Last week, on World Press Freedom Day, we paused to salute the scores of journalists around the world who have died to tell their stories since May 2015. This week there’s a chance to examine this problem more forensically in a new book, Reporting Dangerously (Palgrave Macmillan, £19.99). It’s a masterwork of testimony and facts from Simon Cottle, Richard Sambrook and Nick Mosdell; its size and scope offer a chance to be more thoughtful.
For reporters and editors don’t all live in war zones. Almost twice as many die in non-conflict areas – poor, desperate countries where crime spirals unchecked and impunity blankets violence. Take two of the world’s hardest cases, Mexico and Brazil.

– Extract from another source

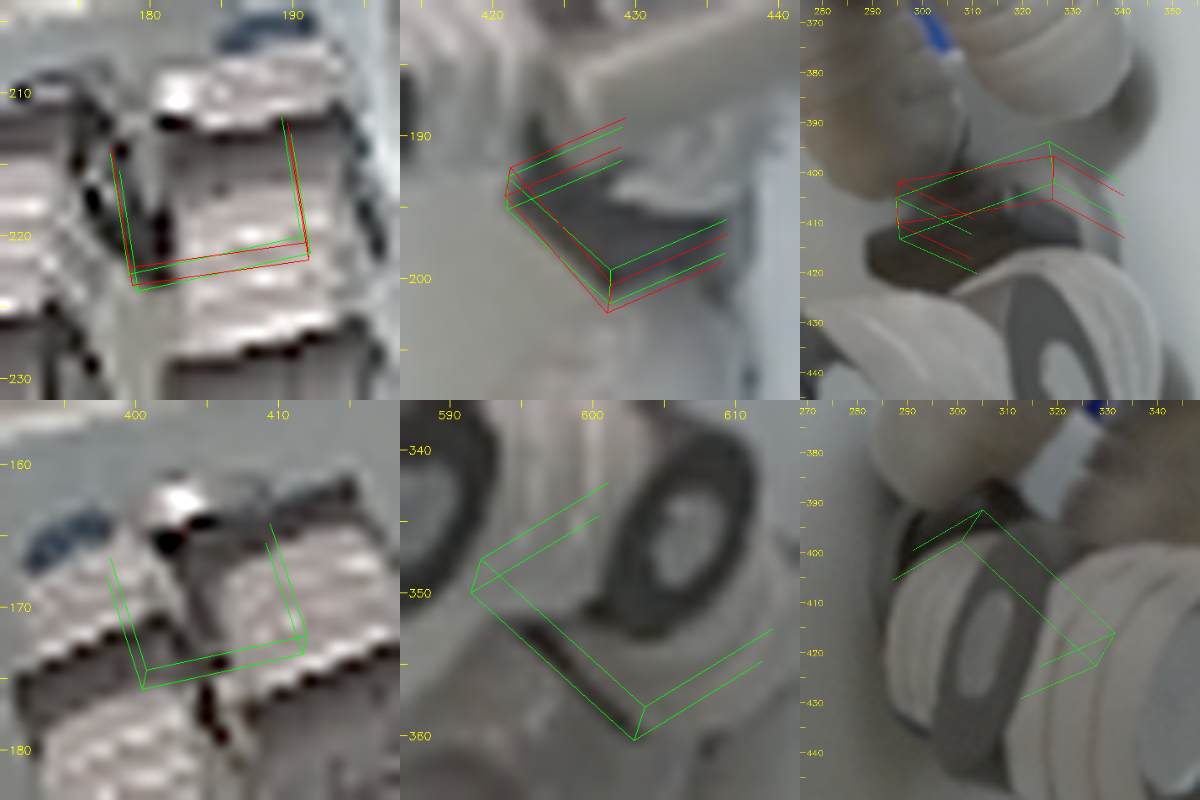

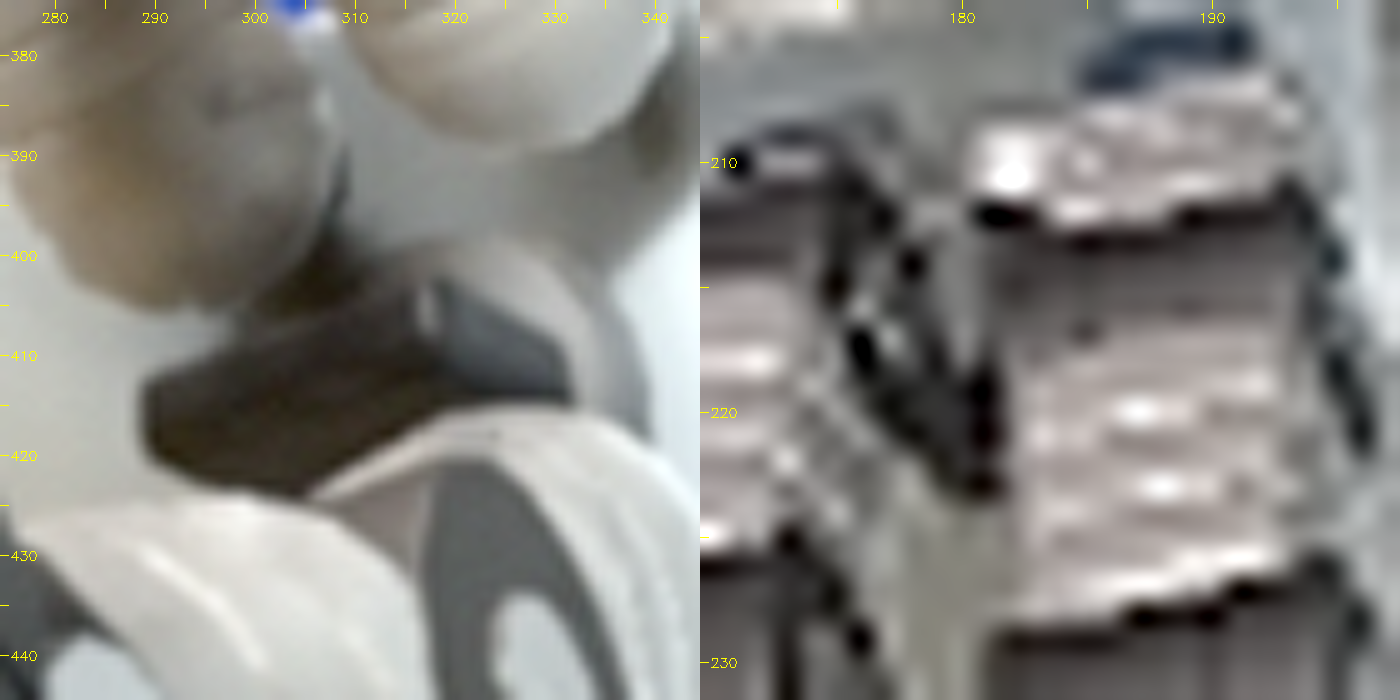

A 2010 report to US Congress estimated that 22,000 Mexicans had died in drug-related violence over the previous four years. It’s a toll that goes on and on (killing journalists along the way).
But why do we – and Mexico – hear so little of it? A reporter explains: “We get a call from citizens that there’s been a murder on street corner X. If we call the police, they say there’s nothing. The ambulance service says there’s nothing. The citizens are watching the police at the scene examine the body or see the body go into the coroner’s van. The coroner says they have no information – so there’s no story. There was no murder on street corner X.”
And Brazil, if you’re thinking of an Olympic summer, is much the same: only one in 10 murders solved. A recent report tallies 321 cases of murder, kidnapping, assault and harassment of journalists, with the toll continually rising. And the impact is lethal, in turn. Because no one properly charts the killings, often far out of town, no one in the big cities registers their impact.
It’s as though the worst wasn’t happening. Impunity covers sloth and corruption. There is no one dying to tell the story because, in hard terms, there is no story.